The asterisk specifies that all the class names are to be imported. Importing just the class names that your source code uses makes compilation more efficient, but when you are using a lot of classes from a package you may find it more convenient to import all the names. This saves typing reams of import statements for one thing. We will do this with examples of Java code in the book to keep the number of lines to a minimum. However, there are risks associated with importing all the names in a package. There may be classes with names that are identical to names you have given to your own classes, which would obviously create some confusion when you compile your code.

As I indicated earlier, the standard classes do not appear as files or directories on your hard disk. They are packaged up in a single compressed file, rt.jar, that is stored in the jre/lib directory. This directory is created when you install the JDK on your computer. A .jar file is a Java archive - a compressed archive of Java classes. The standard classes that your executable program requires are loaded automatically from rt.jar, so you don’t have to be concerned with it directly at all.

Java Program Structure

Let’s summarize how a Java program is structured:

[1] A Java program always consists of one or more classes.

[2] You typically put the program code for each class in a separate file, and you must give each file the same name as that of the class that is defined within it.

[3] A Java source file name must have the extension .java. Thus your file containing the class Hat will be called Hat.java and your file containing the class BaseballPlayer must have the file name BaseballPlayer.java.

This program clearly majors on apparel, with four of the five classes representing clothing. Each source file contains a class definition, and all of the files that go to make up the program are stored in the same directory. The source files for your program contain all the code that you wrote, but this is not everything that is ultimately included in the program. There is also code from the Java standard class library, so let’s take a peek at what that can do.

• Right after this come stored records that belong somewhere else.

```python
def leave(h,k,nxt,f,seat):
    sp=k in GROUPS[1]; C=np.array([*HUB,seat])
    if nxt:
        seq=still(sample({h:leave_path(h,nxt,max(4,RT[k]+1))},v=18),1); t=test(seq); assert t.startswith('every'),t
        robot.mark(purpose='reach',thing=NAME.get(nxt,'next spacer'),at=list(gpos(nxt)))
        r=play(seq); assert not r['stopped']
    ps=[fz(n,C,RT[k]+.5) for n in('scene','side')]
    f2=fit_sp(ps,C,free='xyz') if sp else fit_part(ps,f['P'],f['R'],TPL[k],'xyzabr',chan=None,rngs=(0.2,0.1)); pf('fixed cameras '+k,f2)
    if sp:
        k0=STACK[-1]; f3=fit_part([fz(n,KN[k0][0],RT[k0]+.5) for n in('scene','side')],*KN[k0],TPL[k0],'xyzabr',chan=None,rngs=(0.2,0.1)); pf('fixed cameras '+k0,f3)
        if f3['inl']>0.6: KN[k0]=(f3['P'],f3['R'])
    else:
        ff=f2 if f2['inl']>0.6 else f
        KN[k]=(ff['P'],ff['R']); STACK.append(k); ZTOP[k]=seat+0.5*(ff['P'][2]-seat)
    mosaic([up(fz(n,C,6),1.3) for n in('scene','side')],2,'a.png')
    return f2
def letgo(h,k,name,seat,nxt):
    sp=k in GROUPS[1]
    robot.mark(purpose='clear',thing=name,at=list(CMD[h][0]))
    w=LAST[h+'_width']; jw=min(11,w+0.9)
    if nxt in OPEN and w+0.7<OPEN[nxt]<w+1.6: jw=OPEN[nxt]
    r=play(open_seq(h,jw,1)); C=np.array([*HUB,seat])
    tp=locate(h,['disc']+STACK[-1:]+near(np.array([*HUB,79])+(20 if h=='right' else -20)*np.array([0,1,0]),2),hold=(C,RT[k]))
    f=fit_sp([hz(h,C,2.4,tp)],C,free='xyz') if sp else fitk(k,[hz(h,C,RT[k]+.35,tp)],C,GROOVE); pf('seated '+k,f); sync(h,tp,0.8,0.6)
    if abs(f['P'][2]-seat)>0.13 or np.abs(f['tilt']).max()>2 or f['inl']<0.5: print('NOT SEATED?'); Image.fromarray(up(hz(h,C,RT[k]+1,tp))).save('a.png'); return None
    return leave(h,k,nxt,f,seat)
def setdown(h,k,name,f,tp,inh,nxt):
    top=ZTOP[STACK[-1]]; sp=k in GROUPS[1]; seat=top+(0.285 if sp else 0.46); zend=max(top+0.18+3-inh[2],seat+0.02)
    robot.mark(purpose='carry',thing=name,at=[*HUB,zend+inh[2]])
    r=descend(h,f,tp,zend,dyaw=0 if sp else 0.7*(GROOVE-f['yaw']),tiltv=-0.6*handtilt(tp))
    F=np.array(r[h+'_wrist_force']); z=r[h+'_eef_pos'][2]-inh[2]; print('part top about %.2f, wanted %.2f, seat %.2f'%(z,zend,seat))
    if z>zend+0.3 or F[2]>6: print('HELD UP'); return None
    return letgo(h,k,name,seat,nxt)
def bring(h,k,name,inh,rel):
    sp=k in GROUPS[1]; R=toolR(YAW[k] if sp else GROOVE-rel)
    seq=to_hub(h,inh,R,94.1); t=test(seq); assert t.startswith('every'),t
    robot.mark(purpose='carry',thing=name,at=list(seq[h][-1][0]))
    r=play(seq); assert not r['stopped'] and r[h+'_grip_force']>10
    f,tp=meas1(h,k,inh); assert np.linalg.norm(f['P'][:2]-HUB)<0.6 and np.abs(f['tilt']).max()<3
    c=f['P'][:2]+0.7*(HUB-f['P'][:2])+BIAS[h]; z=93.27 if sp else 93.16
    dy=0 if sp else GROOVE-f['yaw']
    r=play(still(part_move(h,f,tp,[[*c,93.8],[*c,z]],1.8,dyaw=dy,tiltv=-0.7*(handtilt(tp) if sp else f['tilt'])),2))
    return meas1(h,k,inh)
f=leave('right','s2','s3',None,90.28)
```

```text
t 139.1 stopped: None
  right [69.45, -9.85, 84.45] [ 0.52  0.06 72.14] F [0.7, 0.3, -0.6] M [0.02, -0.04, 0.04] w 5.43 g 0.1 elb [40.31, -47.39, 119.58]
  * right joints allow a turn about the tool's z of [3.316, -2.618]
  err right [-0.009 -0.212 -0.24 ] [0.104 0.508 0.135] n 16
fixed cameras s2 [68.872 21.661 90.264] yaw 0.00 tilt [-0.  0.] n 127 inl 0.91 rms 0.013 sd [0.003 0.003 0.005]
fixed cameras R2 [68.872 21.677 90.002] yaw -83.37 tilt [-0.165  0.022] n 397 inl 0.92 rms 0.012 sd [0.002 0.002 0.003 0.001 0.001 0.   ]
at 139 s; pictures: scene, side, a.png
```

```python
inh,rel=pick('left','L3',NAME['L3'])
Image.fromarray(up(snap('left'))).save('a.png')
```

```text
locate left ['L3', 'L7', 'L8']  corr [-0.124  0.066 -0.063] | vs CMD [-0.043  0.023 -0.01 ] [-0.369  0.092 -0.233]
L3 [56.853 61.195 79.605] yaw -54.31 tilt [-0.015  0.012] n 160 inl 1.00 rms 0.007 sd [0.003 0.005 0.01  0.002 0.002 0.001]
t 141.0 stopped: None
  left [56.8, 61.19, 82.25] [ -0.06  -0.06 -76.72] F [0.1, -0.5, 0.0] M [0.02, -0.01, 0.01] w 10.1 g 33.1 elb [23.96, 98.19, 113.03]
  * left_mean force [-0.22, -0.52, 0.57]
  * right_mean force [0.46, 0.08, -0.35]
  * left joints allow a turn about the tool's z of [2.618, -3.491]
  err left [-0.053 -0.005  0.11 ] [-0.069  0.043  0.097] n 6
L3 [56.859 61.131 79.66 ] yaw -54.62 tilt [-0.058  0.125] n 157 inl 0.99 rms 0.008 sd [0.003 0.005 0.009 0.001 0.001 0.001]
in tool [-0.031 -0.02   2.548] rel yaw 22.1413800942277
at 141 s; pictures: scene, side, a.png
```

Advantages of Using Objects

As I said at the outset, object-oriented programs are written using objects that are specific to the problem being solved. Your pinball machine simulator may well define and use objects of type Table, Ball, Flipper, and Bumper. This has tremendous advantages, not only in terms of easing the development process and making the program code easier to understand, but also in any future expansion of such a program. Java provides a whole range of standard classes to help you in the development of your program, and you can develop your own generic classes to provide a basis for developing programs that are of particular interest to you.

Because an object includes the methods that can operate on it as well as the data that defines it, programming using objects is much less prone to error. Your object-oriented Java programs should be more robust than the equivalent in a procedural programming language. Object-oriented programs take a little longer to design than programs that do not use objects since you must take care in the design of the classes that you will need, but the time required to write and test the code is sometimes substantially less than that for procedural programs. Object-oriented programs are also much easier to maintain and extend.